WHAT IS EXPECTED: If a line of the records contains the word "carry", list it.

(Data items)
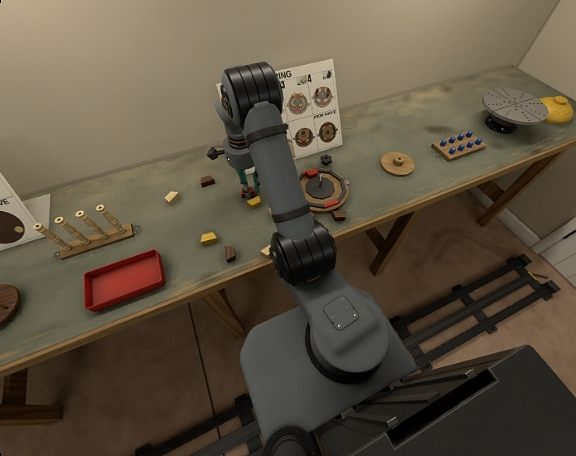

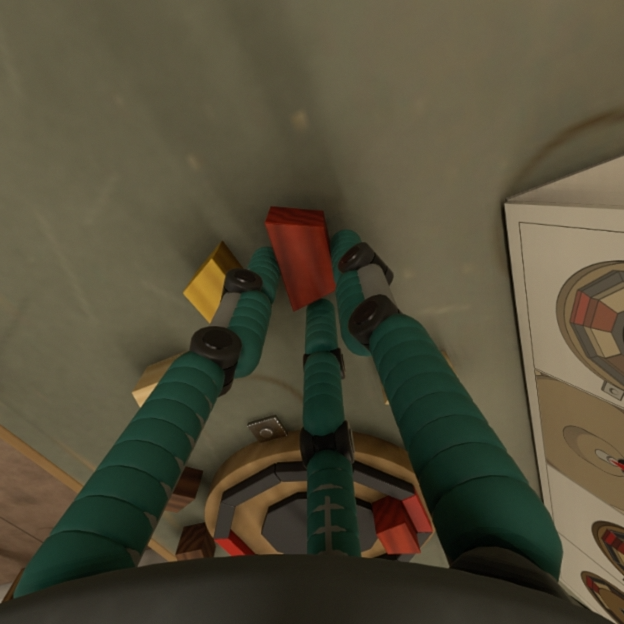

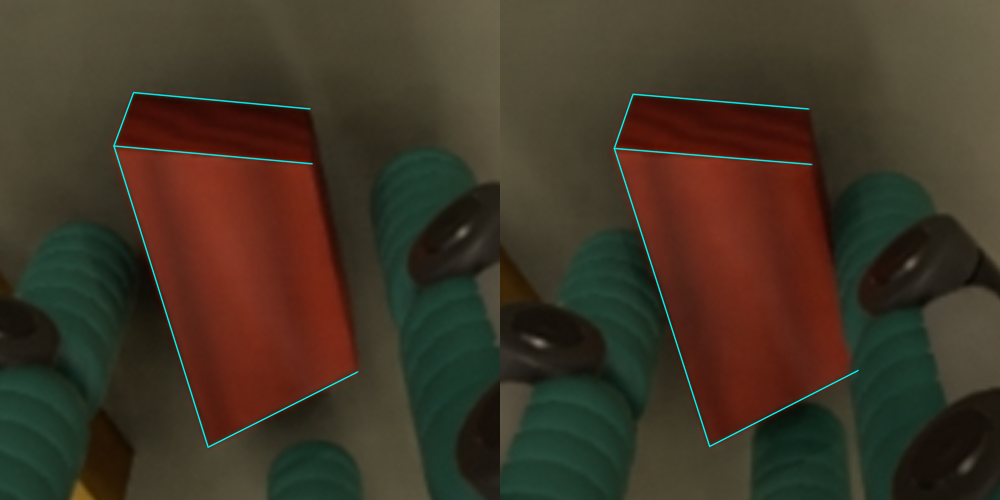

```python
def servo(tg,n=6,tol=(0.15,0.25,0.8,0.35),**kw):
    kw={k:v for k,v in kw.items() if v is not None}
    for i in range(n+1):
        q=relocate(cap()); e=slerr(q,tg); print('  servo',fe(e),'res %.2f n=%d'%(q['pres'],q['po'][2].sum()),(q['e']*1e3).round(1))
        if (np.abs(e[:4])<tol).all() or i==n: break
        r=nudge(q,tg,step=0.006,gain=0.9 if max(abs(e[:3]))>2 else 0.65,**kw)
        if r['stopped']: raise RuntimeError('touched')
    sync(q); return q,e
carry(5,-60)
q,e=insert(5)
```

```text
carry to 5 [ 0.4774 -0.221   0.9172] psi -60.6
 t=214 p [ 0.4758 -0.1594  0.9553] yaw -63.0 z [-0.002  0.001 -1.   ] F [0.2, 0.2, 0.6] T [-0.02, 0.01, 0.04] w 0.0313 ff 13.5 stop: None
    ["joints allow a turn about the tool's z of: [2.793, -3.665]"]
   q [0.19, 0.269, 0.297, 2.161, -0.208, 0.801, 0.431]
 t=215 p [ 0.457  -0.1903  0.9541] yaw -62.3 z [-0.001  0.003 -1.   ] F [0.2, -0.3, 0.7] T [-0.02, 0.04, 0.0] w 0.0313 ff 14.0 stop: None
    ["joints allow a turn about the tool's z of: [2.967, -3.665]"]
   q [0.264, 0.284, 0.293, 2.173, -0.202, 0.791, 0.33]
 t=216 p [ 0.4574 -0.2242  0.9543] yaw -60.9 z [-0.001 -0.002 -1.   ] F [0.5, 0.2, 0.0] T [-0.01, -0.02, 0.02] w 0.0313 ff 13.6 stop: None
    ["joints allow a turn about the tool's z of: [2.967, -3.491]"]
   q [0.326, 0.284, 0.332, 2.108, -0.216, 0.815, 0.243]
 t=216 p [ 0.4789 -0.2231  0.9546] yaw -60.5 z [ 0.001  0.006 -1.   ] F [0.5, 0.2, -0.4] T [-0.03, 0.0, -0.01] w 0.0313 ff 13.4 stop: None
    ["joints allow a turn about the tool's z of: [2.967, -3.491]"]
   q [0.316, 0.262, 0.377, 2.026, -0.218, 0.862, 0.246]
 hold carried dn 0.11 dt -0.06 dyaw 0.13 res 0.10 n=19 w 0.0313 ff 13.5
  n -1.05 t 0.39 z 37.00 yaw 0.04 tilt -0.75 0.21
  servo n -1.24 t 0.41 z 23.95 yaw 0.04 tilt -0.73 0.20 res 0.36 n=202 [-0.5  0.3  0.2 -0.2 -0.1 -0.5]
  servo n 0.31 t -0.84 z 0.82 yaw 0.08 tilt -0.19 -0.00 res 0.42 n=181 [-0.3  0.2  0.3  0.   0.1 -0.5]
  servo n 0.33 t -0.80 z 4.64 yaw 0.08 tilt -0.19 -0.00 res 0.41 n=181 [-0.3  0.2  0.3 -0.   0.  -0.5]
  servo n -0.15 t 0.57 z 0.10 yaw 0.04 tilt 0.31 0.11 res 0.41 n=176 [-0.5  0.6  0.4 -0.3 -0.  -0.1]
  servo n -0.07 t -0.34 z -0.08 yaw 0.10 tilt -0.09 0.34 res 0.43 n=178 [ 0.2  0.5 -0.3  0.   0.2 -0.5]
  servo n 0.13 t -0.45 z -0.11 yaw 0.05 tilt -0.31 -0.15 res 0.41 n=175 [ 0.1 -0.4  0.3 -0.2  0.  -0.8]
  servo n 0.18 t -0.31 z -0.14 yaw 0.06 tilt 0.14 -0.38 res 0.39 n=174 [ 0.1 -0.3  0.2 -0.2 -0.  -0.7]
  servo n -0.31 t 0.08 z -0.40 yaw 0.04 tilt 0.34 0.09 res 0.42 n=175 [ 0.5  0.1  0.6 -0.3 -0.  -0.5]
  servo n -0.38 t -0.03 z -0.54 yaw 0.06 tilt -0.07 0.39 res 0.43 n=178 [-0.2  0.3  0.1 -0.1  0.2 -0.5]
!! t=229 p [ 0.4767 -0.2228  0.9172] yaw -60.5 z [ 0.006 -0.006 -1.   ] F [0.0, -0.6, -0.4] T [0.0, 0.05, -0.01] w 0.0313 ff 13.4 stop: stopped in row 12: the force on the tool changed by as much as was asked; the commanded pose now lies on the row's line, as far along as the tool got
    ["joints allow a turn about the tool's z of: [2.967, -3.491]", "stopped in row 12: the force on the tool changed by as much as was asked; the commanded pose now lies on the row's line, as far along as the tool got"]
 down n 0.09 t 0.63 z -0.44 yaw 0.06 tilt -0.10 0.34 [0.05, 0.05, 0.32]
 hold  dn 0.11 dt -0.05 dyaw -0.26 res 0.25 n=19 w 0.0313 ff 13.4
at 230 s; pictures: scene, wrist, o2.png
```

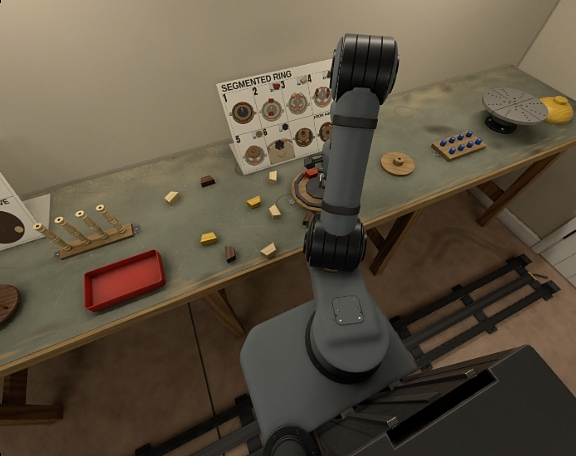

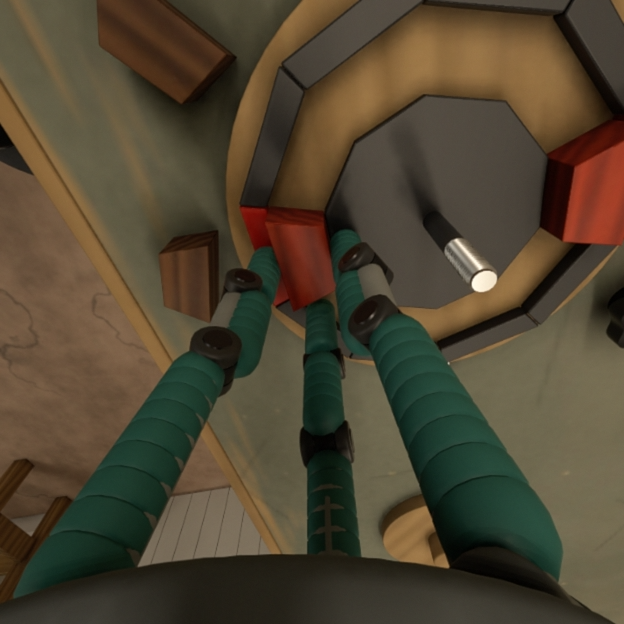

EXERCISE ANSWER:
carry(5,-60)
carry to 5 [ 0.4774 -0.221   0.9172] psi -60.6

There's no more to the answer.